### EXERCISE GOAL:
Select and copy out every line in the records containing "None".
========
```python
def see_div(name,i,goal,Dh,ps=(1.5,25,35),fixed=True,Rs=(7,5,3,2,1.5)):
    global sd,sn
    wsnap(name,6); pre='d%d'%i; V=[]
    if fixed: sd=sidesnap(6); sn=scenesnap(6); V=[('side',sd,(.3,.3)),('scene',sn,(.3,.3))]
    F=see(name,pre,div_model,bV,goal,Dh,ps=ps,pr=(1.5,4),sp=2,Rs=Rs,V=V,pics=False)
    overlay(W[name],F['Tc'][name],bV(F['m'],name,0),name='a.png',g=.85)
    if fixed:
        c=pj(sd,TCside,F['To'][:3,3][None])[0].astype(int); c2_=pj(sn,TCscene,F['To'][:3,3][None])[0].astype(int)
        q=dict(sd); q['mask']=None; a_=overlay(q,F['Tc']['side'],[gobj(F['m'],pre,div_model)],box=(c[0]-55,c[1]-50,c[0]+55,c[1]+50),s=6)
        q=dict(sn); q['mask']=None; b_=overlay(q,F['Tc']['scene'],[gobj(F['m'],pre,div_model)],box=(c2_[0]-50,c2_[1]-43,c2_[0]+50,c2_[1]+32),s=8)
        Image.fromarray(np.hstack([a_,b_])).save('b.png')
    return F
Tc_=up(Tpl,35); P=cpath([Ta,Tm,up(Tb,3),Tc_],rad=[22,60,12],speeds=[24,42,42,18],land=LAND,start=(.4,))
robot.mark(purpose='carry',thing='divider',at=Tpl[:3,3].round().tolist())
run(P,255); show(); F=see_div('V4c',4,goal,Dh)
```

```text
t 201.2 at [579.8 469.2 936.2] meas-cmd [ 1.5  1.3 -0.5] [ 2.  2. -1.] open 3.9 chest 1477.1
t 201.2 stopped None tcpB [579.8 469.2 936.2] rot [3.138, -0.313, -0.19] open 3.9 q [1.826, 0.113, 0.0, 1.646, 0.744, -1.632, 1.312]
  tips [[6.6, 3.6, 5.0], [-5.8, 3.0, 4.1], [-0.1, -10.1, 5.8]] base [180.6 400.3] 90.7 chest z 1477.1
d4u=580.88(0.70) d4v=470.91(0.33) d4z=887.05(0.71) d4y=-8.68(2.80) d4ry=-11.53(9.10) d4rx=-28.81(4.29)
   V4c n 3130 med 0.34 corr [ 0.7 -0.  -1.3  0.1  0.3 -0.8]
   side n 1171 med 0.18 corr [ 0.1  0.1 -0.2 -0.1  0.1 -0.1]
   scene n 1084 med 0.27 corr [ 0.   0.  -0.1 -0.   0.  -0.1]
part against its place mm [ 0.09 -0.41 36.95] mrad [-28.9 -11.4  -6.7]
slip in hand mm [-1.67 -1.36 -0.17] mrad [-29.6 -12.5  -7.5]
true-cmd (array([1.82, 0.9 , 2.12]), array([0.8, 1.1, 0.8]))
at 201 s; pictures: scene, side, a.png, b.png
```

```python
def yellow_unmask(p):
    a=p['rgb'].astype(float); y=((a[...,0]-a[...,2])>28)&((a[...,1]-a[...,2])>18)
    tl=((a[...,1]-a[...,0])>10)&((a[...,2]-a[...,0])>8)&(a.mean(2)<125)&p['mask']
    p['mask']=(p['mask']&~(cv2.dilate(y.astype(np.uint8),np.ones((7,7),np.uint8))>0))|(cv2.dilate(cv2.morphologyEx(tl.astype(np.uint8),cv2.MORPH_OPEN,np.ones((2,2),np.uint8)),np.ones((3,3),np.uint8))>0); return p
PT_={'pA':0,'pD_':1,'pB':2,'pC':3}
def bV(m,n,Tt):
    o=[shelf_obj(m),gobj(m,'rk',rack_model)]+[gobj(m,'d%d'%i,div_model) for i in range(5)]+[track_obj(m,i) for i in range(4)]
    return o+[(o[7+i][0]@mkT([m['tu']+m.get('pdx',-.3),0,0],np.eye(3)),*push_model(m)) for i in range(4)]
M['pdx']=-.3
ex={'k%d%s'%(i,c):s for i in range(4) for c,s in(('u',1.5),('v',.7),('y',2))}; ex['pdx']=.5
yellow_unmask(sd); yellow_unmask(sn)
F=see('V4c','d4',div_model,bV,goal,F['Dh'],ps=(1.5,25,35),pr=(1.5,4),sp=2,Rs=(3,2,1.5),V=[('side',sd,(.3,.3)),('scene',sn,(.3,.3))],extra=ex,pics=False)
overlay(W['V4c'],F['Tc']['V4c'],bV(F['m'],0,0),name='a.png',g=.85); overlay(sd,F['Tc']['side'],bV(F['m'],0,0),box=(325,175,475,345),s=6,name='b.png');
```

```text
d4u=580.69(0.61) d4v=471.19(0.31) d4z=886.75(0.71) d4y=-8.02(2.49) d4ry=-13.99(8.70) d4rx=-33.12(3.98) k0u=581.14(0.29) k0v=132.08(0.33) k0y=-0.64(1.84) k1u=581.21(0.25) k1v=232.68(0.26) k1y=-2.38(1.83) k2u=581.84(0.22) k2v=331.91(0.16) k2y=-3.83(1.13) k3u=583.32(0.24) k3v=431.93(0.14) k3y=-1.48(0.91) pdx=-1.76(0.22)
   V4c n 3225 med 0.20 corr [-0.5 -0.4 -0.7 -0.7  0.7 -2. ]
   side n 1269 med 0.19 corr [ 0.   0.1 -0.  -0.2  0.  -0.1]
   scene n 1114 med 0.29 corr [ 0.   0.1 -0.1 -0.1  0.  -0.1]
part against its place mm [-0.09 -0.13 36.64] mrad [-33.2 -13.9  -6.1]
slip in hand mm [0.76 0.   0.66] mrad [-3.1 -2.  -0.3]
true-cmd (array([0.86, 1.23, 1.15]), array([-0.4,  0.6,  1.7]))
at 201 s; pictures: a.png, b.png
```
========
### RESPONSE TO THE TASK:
        c=pj(sd,TCside,F['To'][:3,3][None])[0].astype(int); c2_=pj(sn,TCscene,F['To'][:3,3][None])[0].astype(int)
        q=dict(sd); q['mask']=None; a_=overlay(q,F['Tc']['side'],[gobj(F['m'],pre,div_model)],box=(c[0]-55,c[1]-50,c[0]+55,c[1]+50),s=6)
        q=dict(sn); q['mask']=None; b_=overlay(q,F['Tc']['scene'],[gobj(F['m'],pre,div_model)],box=(c2_[0]-50,c2_[1]-43,c2_[0]+50,c2_[1]+32),s=8)
t 201.2 stopped None tcpB [579.8 469.2 936.2] rot [3.138, -0.313, -0.19] open 3.9 q [1.826, 0.113, 0.0, 1.646, 0.744, -1.632, 1.312]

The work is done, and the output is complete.